Także ty też potrzebujesz paru lekcji - odnośnie radzenia sobie w relacjach z kimś z zaburzeniami lękowymi. Jeśli młody serio miewa ataki paniki, to polecam podejść do tego z głową i trochę się dokształcić na ten temat. Bo żeby pozbyć się tej przypadłości i wyrobić sobie zdrowsze reakcje, zawsze potrzebne jest wsparcie w otoczeniu. Zwłaszcza wśród najbliższych. Musisz uświadomić synowi, że czego by nie zrobił (w pewnych granicach, ofc), to ma w tobie sojusznika, a nie wroga. Że nie urządzisz mu awantury, tylko będziesz odpowiedzialnym dorosłym i spokojnie powiesz "bardzo mi się to nie podoba" albo "nie jestem z tego zadowolona", może dasz mądrą karę, a potem i tak pomożesz mu rozwiązać dany problem.

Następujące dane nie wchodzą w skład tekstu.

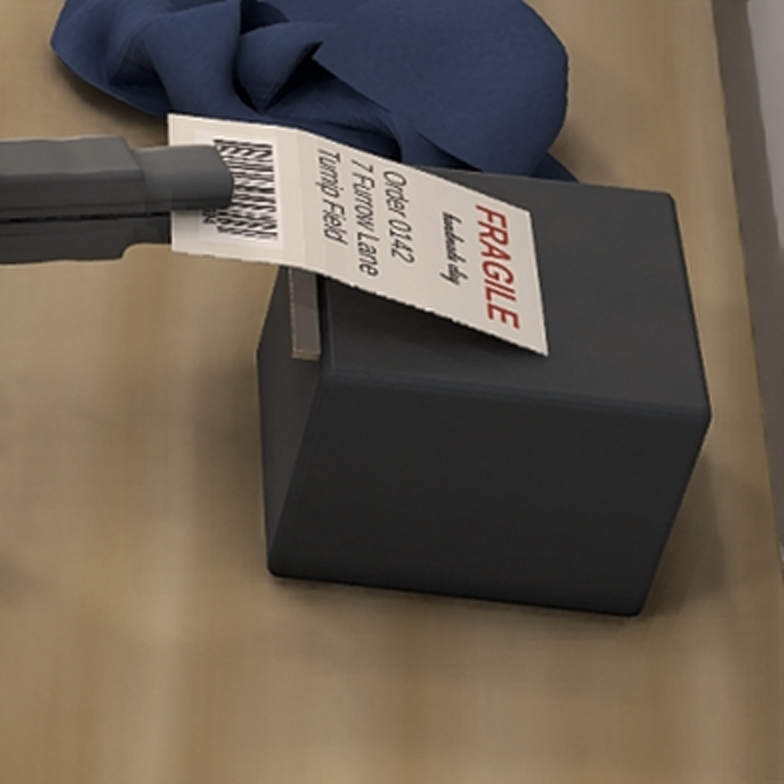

Also, akurat styl czy ogólną staranność pisma da się zmienić praktycznie przez całe życie. Więc cel jest dobry i róbcie z tym coś, tylko zmieńcie metodę. Napisałaś, że syn w domu rozwiązywał zadania z matmy i dobrze mu szło, więc chyba robi rzeczy do szkoły pod twoim nadzorem? Tylko niech ćwiczy w jakiś przyjemny sposób, który nie będzie go denerwował po paru minutach (bo wtedy to nic nie da).

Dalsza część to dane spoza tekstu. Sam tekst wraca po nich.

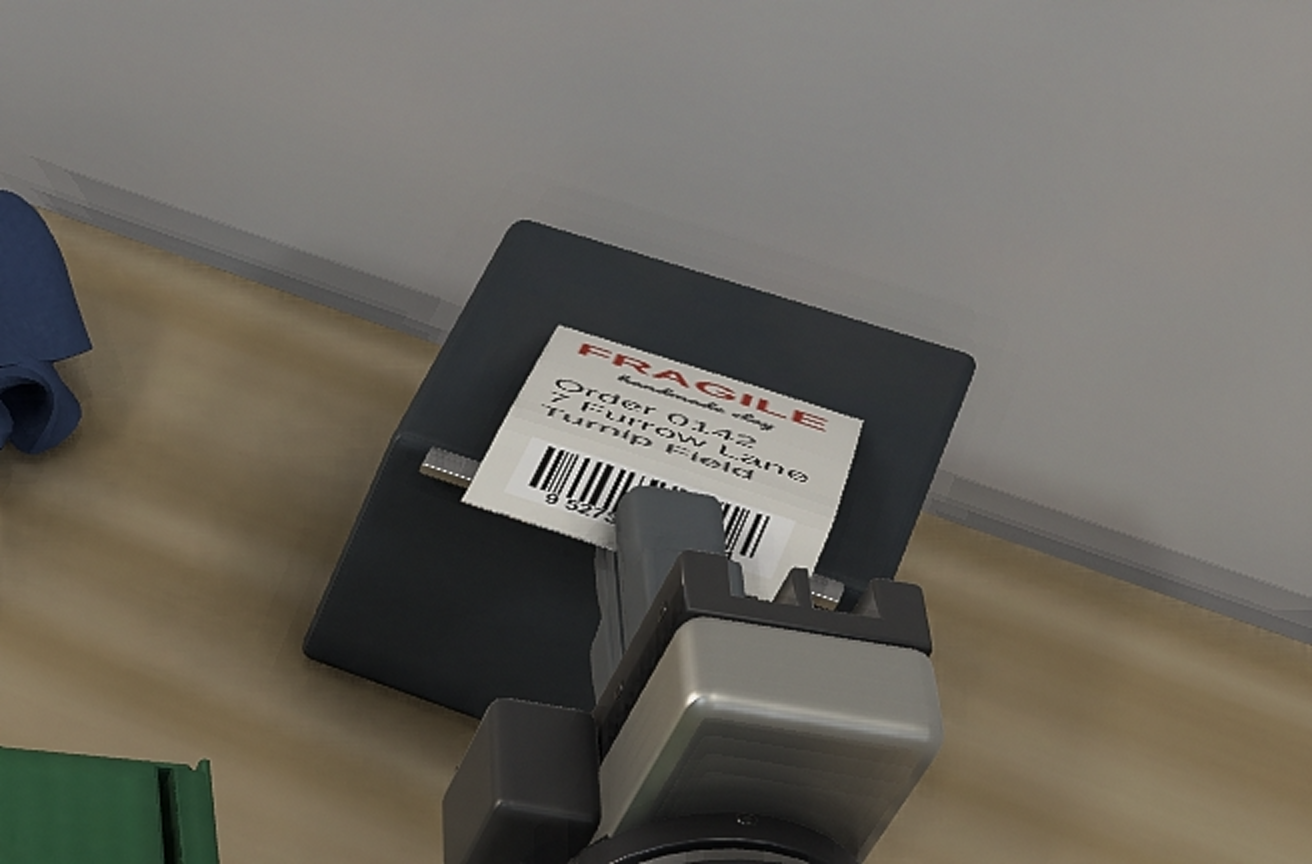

Nie wiem ile lat ma chłopak, więc nie powiem czy to dobrze czy niedobrze, że "załatwiasz" jego sprawy z nauczycielami. Bo w pewnym momencie już nie powinno się tego robić i mam nadzieję, że to wiesz. Żeby dziecko stopniowo uczyło się samodzielnie ogarniać swoje obowiązki, potrzebuje czasem usłyszeć, że ma samo spróbować. Ale tu też ważne jest wsparcie - żeby nie bał się próbować ze strachu przed twoją krytyką.

zjemcikota Odpowiedz

Dajcie spokój temu dziecku... Ma już ataki paniki, a to znaczy że jest naprawdę źle. Weź go na psychoterapię i daj mu czasem zrobić coś źle. Jakby mi ktoś kazał 3 razy przepisywać to samo, to bym zwariowała!!!

tramwajowe Odpowiedz

Matematyka, geografia, ataki paniki (wiesz co to jest?) i rodzic który nie umie opisać czytelnie tego co chce opowiedzieć innym.

montana8419 Odpowiedz

Czytając takie wyznania odnoszę wrażenie, że szkoła w XX wieku była lepsza. A za takie "osiągnięcia" w nauce, młody powinien mieć szlaban na wszystko, aż się w końcu nauczy, wszystko zaliczy, poprawi, przepisze i nauczy nie gubić zeszytów. I histeryzowanie mu nie pomoże.

montana8419

@PaniBukiet, Hvafaen
"Czy to powód do paniki? Tak i tłumaczę: młody zgubił parę razy już inne zeszyty, "
Tyle jeśli chodzi o czytanie ze zrozumieniem.
Nie można wychowywać dziecka, tak jak prezentuje to autorka wyznania - dziecko nie radzi sobie w szkole, ma problemy natury psychicznej, a matka pomaga mu w najgorszy sposób - wszystko załatwia dogadując się z nauczycielami.

ohlala

@PaniBukiet

Zgadzam się, że trzeba pomagać. Ale autorka tego nie robi. Zwłaszcza, że dzieciak jest dodatkowo stresowany w domu, bo rodzice się na niego wydzierają.

ohlala

Znaczy ja się z tym zgadzam, że dzieciak potrzebuje pomocy i to absolutnie nie oznacza, że sobie nie poradzi w przyszłości. Ale montana jednak dobrze zauważyła, że "pomoc" oferowana tutaj przez matkę jest wątpliwa i w rzeczywistości bardziej szkodzi niż pomaga.

Oretyrety Odpowiedz

Biedne dziecko.

Econiks Odpowiedz

O kierwa, też gubię rzeczy i bazgrolę, tak mam, mimo że się staram ale na szczęście nikt mi za to piekła nie urządzał. Ryjecie mu psychikę, albo zacznie ćpać, albo się zabije, albo będzie leciał na psychotropach, albo was znienawidzi i urwie kontakt jak w końcu uda mu się od was uwolnić.